Sejumlah pemimpin dunia yang dihubungi antara lain Presiden Palestina Mahmoud Abbas, Perdana Menteri Malaysia Anwar Ibrahim, Presiden Mesir Abdel Fattah el-Sisi, serta Presiden Uni Emirat Arab Mohammed bin Zayed.
Selain itu, Presiden Prabowo juga menjalin komunikasi dengan Presiden Turki Recep Tayyip Erdogan, Perdana Menteri Pakistan Shehbaz Sharif, Raja Yordania Abdullah II, serta Perdana Menteri Arab Saudi Mohammed bin Salman.

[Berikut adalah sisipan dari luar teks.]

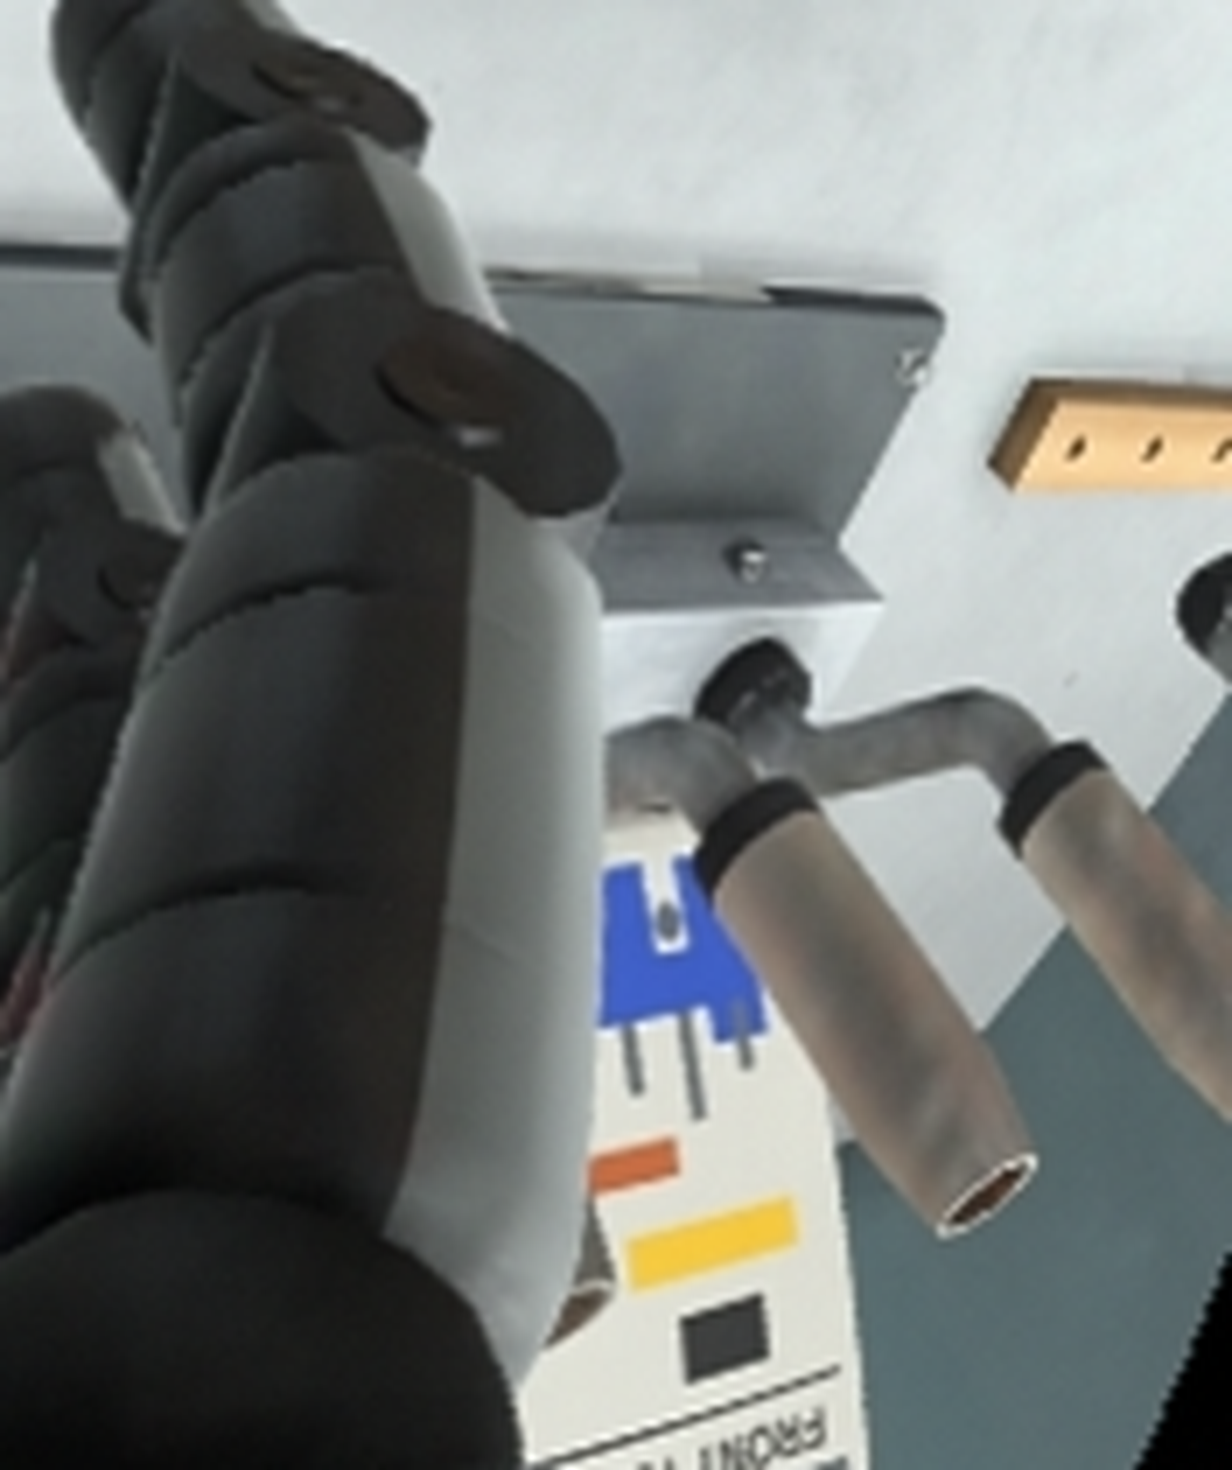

Diplomasi Lewat Silaturahmi
Sekretaris Kabinet Teddy Indra Wijaya menyampaikan bahwa komunikasi tersebut merupakan bagian dari upaya memperkuat hubungan antarnegara dalam suasana Hari Raya.
“Silaturahmi ini menjadi bagian dari upaya menjaga kedekatan dan memperkuat kerja sama antarnegara, khususnya di momentum Hari Raya yang penuh makna,” ujarnya.
Langkah ini menunjukkan bahwa perayaan Idul Fitri tidak hanya dimaknai sebagai tradisi keagamaan, tetapi juga sebagai sarana memperkuat hubungan internasional.
Dari Sumatra hingga Istana
Rangkaian kegiatan Presiden dalam momentum Idul Fitri juga cukup padat. Sebelumnya, Presiden Prabowo diketahui:
- Mengikuti malam takbiran di Sumatra Utara
- Melaksanakan Shalat Idul Fitri di Aceh
- Menggelar halalbihalal bersama masyarakat di Istana Merdeka, Jakarta
Setelah itu, Presiden melanjutkan silaturahmi dengan para pemimpin dunia melalui sambungan telepon.
Indonesia sebagai Jembatan Dunia Islam
Dilansir dari ANTARA TV, Sekretariat Presiden menegaskan bahwa langkah ini mencerminkan posisi Indonesia sebagai negara Muslim terbesar yang berperan sebagai jembatan persatuan dunia Islam.
Momentum Idul Fitri disebut bukan sekadar perayaan, tetapi juga menjadi sarana diplomasi, mempererat ukhuwah, serta memperkuat komitmen Indonesia dalam menjaga perdamaian dan kerja sama global.